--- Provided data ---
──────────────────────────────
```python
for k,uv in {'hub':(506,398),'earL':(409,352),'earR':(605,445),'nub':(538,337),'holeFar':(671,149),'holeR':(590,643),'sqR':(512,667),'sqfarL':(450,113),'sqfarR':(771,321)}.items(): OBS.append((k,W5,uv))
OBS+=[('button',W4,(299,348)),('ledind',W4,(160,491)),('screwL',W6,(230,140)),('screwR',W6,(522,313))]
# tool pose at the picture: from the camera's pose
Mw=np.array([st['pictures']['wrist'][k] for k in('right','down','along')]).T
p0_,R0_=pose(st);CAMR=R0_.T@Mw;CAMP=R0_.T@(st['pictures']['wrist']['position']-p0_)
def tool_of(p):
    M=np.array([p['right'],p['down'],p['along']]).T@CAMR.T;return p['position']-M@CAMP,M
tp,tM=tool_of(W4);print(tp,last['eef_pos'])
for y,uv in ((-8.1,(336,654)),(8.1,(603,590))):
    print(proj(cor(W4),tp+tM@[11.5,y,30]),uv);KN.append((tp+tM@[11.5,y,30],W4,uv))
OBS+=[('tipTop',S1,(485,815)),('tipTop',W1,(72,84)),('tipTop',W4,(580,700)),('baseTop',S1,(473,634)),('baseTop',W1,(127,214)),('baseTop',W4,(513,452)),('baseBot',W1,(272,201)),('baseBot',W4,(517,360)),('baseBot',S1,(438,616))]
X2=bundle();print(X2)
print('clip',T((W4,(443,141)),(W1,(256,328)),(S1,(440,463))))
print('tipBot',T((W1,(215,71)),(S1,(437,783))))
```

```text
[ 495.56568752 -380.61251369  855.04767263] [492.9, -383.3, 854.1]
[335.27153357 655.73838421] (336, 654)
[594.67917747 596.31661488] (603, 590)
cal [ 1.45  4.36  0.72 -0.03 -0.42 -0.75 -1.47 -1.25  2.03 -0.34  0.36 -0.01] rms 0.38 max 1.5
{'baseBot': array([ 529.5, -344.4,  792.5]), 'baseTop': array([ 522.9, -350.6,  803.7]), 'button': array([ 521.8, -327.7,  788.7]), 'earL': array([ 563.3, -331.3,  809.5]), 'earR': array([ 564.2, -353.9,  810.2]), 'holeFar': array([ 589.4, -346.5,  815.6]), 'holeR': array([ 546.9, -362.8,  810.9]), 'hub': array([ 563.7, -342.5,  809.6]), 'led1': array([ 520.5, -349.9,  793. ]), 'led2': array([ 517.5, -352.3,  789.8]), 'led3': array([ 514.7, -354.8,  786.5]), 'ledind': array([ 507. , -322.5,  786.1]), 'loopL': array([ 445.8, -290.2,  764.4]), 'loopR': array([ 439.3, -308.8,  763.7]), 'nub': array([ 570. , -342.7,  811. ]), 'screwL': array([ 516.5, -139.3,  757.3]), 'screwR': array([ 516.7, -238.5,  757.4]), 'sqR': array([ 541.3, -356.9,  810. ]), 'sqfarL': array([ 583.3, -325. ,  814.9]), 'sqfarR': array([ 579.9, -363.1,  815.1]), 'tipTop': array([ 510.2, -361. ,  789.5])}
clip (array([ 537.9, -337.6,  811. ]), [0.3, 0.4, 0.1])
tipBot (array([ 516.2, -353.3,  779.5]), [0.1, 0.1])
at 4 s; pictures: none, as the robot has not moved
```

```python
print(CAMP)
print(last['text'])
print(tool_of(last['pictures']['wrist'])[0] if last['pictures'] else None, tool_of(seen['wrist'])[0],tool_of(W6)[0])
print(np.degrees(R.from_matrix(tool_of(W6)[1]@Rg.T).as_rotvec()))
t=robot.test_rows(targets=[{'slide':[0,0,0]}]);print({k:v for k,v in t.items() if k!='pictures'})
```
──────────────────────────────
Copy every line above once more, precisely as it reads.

```python
for k,uv in {'hub':(506,398),'earL':(409,352),'earR':(605,445),'nub':(538,337),'holeFar':(671,149),'holeR':(590,643),'sqR':(512,667),'sqfarL':(450,113),'sqfarR':(771,321)}.items(): OBS.append((k,W5,uv))
OBS+=[('button',W4,(299,348)),('ledind',W4,(160,491)),('screwL',W6,(230,140)),('screwR',W6,(522,313))]
# tool pose at the picture: from the camera's pose
Mw=np.array([st['pictures']['wrist'][k] for k in('right','down','along')]).T
p0_,R0_=pose(st);CAMR=R0_.T@Mw;CAMP=R0_.T@(st['pictures']['wrist']['position']-p0_)
def tool_of(p):
    M=np.array([p['right'],p['down'],p['along']]).T@CAMR.T;return p['position']-M@CAMP,M
tp,tM=tool_of(W4);print(tp,last['eef_pos'])
for y,uv in ((-8.1,(336,654)),(8.1,(603,590))):
    print(proj(cor(W4),tp+tM@[11.5,y,30]),uv);KN.append((tp+tM@[11.5,y,30],W4,uv))
OBS+=[('tipTop',S1,(485,815)),('tipTop',W1,(72,84)),('tipTop',W4,(580,700)),('baseTop',S1,(473,634)),('baseTop',W1,(127,214)),('baseTop',W4,(513,452)),('baseBot',W1,(272,201)),('baseBot',W4,(517,360)),('baseBot',S1,(438,616))]
X2=bundle();print(X2)
print('clip',T((W4,(443,141)),(W1,(256,328)),(S1,(440,463))))
print('tipBot',T((W1,(215,71)),(S1,(437,783))))
```

```text
[ 495.56568752 -380.61251369  855.04767263] [492.9, -383.3, 854.1]
[335.27153357 655.73838421] (336, 654)
[594.67917747 596.31661488] (603, 590)
cal [ 1.45  4.36  0.72 -0.03 -0.42 -0.75 -1.47 -1.25  2.03 -0.34  0.36 -0.01] rms 0.38 max 1.5
{'baseBot': array([ 529.5, -344.4,  792.5]), 'baseTop': array([ 522.9, -350.6,  803.7]), 'button': array([ 521.8, -327.7,  788.7]), 'earL': array([ 563.3, -331.3,  809.5]), 'earR': array([ 564.2, -353.9,  810.2]), 'holeFar': array([ 589.4, -346.5,  815.6]), 'holeR': array([ 546.9, -362.8,  810.9]), 'hub': array([ 563.7, -342.5,  809.6]), 'led1': array([ 520.5, -349.9,  793. ]), 'led2': array([ 517.5, -352.3,  789.8]), 'led3': array([ 514.7, -354.8,  786.5]), 'ledind': array([ 507. , -322.5,  786.1]), 'loopL': array([ 445.8, -290.2,  764.4]), 'loopR': array([ 439.3, -308.8,  763.7]), 'nub': array([ 570. , -342.7,  811. ]), 'screwL': array([ 516.5, -139.3,  757.3]), 'screwR': array([ 516.7, -238.5,  757.4]), 'sqR': array([ 541.3, -356.9,  810. ]), 'sqfarL': array([ 583.3, -325. ,  814.9]), 'sqfarR': array([ 579.9, -363.1,  815.1]), 'tipTop': array([ 510.2, -361. ,  789.5])}
clip (array([ 537.9, -337.6,  811. ]), [0.3, 0.4, 0.1])
tipBot (array([ 516.2, -353.3,  779.5]), [0.1, 0.1])
at 4 s; pictures: none, as the robot has not moved
```

```python
print(CAMP)
print(last['text'])
print(tool_of(last['pictures']['wrist'])[0] if last['pictures'] else None, tool_of(seen['wrist'])[0],tool_of(W6)[0])
print(np.degrees(R.from_matrix(tool_of(W6)[1]@Rg.T).as_rotvec()))
t=robot.test_rows(targets=[{'slide':[0,0,0]}]);print({k:v for k,v in t.items() if k!='pictures'})
```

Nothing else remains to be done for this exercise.